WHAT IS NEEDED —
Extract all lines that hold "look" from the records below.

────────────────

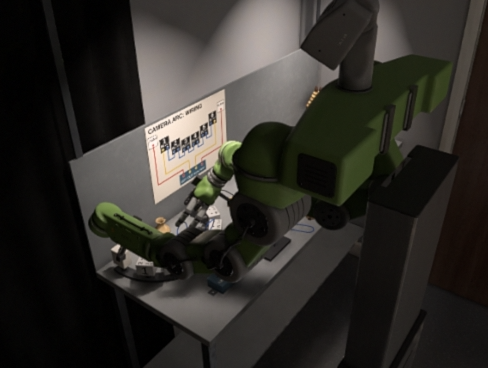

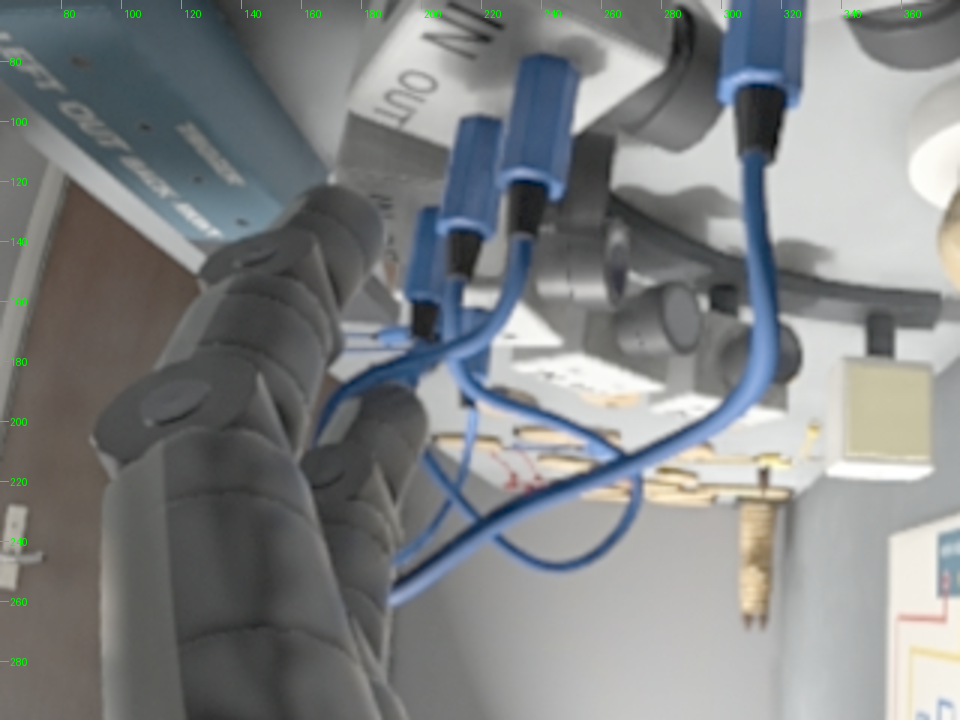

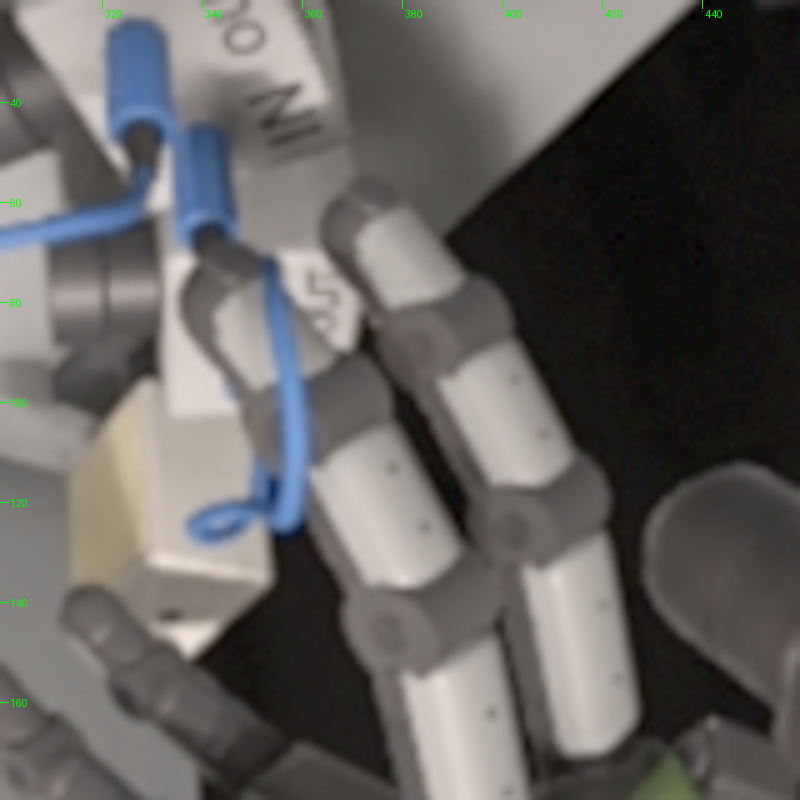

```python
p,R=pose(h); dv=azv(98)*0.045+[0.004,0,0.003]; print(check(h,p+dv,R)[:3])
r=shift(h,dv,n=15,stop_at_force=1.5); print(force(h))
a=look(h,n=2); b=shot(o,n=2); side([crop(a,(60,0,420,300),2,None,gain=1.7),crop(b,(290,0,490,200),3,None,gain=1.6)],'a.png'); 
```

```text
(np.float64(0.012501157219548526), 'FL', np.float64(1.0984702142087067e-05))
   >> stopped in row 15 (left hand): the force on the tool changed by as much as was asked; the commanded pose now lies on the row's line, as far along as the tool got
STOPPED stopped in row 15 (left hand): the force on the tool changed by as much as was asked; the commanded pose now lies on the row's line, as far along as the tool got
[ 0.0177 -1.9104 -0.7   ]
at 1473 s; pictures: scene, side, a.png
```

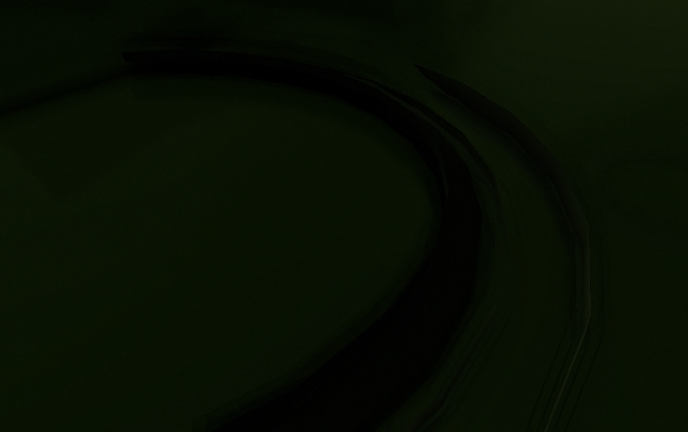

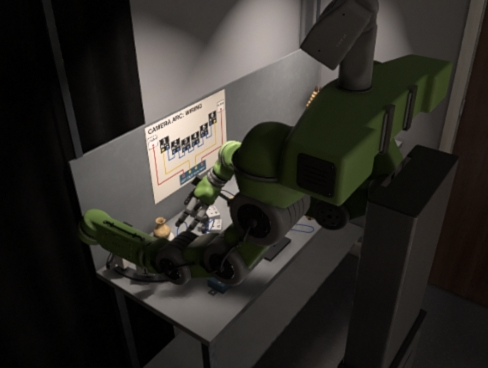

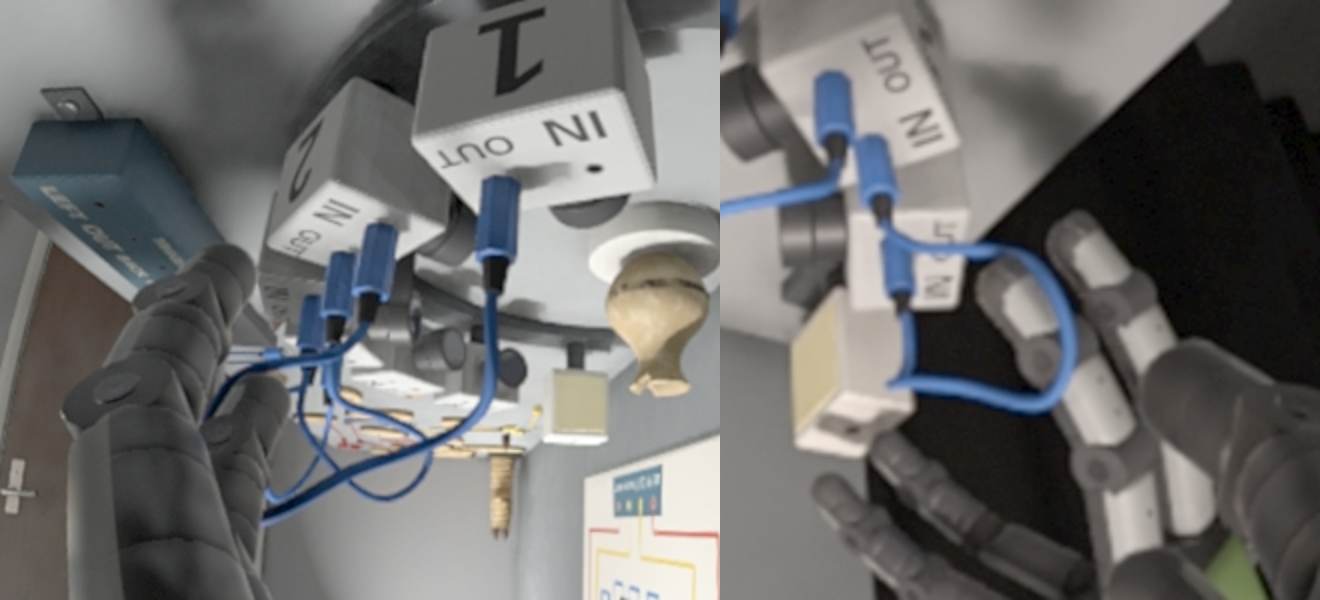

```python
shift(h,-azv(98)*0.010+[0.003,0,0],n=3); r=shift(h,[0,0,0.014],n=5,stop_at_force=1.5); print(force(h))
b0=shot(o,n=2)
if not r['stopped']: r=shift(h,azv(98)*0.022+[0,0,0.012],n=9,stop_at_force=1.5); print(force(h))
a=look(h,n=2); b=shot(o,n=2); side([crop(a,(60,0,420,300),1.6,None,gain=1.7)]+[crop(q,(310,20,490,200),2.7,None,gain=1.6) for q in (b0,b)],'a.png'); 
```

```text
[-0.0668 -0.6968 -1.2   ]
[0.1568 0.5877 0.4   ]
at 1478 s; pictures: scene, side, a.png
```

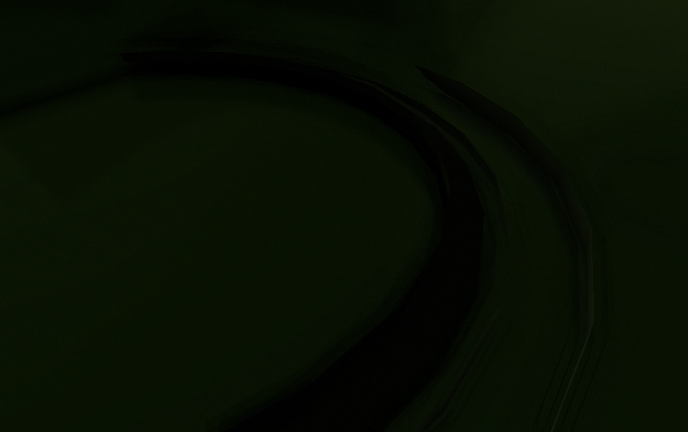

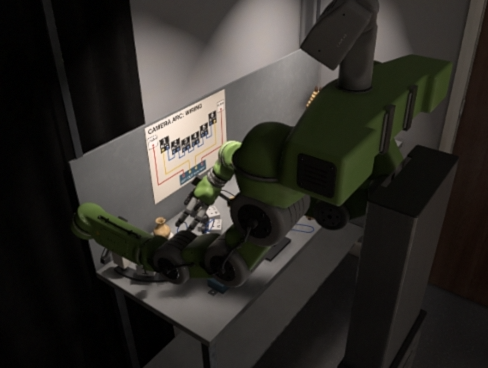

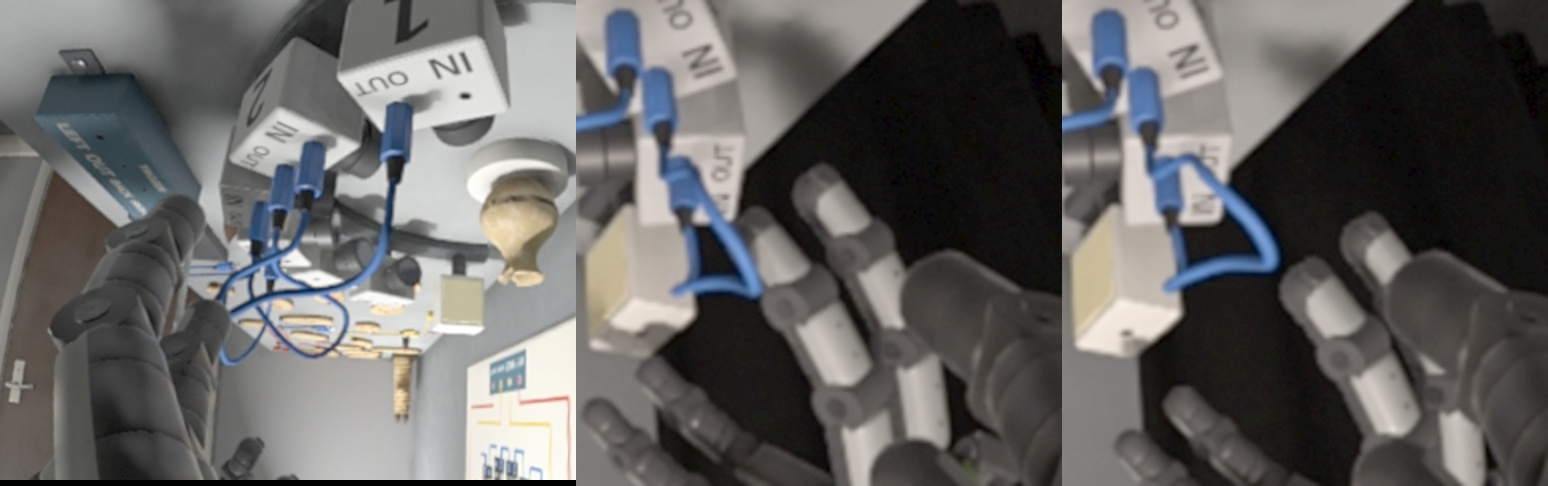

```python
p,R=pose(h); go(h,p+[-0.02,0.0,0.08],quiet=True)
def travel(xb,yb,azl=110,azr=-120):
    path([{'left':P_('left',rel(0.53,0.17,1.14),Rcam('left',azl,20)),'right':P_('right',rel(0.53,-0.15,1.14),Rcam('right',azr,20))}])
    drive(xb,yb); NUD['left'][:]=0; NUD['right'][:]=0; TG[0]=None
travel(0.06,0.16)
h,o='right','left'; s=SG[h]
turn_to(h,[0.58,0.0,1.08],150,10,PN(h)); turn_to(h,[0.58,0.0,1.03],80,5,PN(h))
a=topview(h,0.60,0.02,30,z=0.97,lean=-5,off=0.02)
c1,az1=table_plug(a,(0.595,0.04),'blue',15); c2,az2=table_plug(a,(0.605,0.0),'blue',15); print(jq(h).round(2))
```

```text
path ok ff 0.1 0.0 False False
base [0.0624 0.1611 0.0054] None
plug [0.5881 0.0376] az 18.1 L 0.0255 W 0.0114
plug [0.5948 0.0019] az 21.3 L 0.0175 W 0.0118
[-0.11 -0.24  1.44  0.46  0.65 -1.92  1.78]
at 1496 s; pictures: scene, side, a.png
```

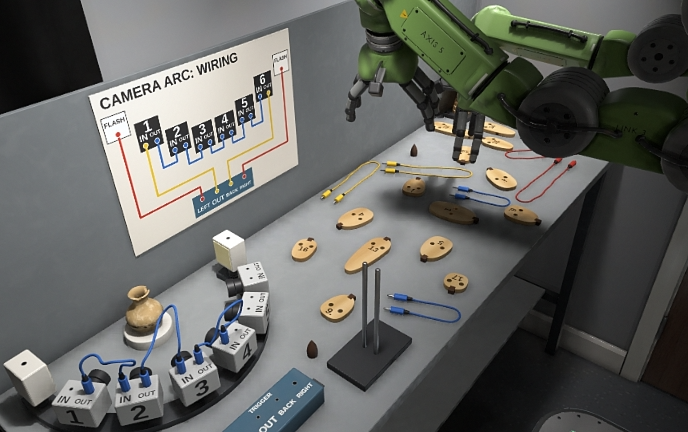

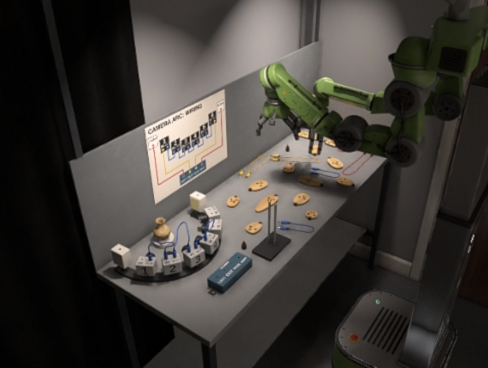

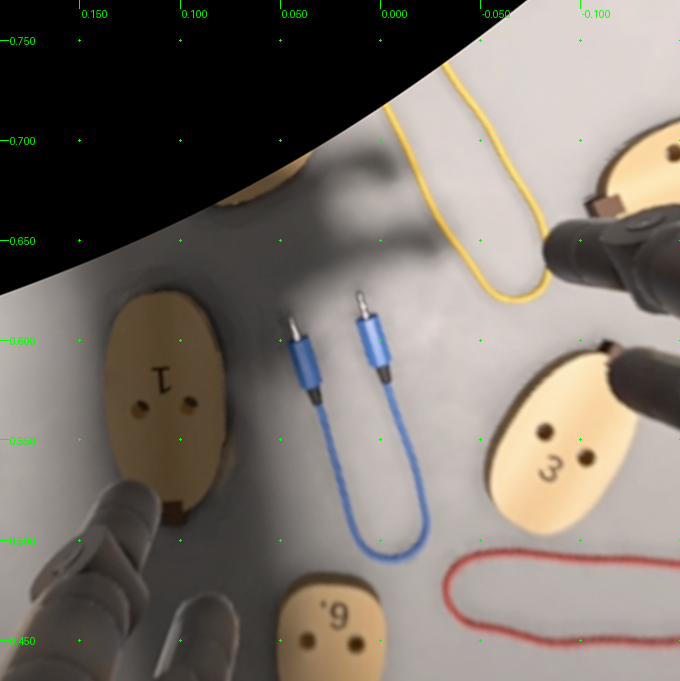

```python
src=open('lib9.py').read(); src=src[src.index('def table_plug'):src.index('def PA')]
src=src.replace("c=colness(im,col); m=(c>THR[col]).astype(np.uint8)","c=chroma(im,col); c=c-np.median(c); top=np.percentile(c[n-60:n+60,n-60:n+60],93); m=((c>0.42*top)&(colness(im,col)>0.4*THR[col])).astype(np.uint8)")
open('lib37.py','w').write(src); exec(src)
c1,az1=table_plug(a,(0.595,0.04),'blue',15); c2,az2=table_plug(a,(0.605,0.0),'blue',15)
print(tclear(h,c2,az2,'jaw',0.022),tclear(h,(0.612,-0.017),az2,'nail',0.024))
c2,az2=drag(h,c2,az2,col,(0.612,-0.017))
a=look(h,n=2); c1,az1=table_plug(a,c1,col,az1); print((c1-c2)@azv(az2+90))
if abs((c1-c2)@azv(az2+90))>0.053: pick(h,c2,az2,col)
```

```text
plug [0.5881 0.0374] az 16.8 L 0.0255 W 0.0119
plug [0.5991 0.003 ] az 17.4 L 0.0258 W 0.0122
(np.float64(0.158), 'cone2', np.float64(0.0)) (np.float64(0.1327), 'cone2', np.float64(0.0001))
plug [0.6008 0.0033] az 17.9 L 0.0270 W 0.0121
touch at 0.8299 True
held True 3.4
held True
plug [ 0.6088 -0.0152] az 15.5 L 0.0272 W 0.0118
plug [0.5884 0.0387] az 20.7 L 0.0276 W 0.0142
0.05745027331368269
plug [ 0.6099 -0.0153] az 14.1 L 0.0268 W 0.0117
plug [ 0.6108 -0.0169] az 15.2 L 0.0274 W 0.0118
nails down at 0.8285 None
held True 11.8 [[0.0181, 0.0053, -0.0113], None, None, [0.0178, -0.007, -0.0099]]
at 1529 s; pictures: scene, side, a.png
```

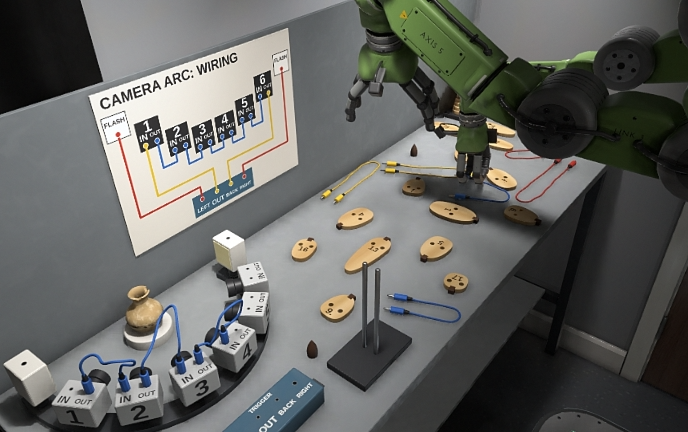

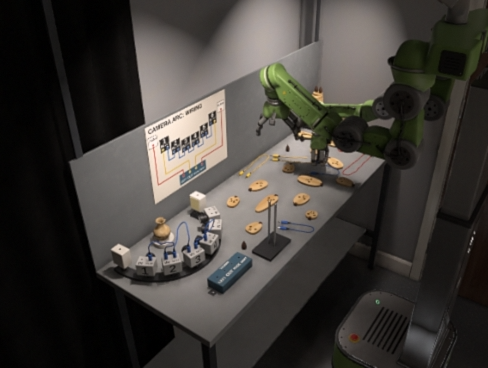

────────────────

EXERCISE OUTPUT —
a=look(h,n=2); b=shot(o,n=2); side([crop(a,(60,0,420,300),2,None,gain=1.7),crop(b,(290,0,490,200),3,None,gain=1.6)],'a.png'); 
a=look(h,n=2); b=shot(o,n=2); side([crop(a,(60,0,420,300),1.6,None,gain=1.7)]+[crop(q,(310,20,490,200),2.7,None,gain=1.6) for q in (b0,b)],'a.png'); 
a=look(h,n=2); c1,az1=table_plug(a,c1,col,az1); print((c1-c2)@azv(az2+90))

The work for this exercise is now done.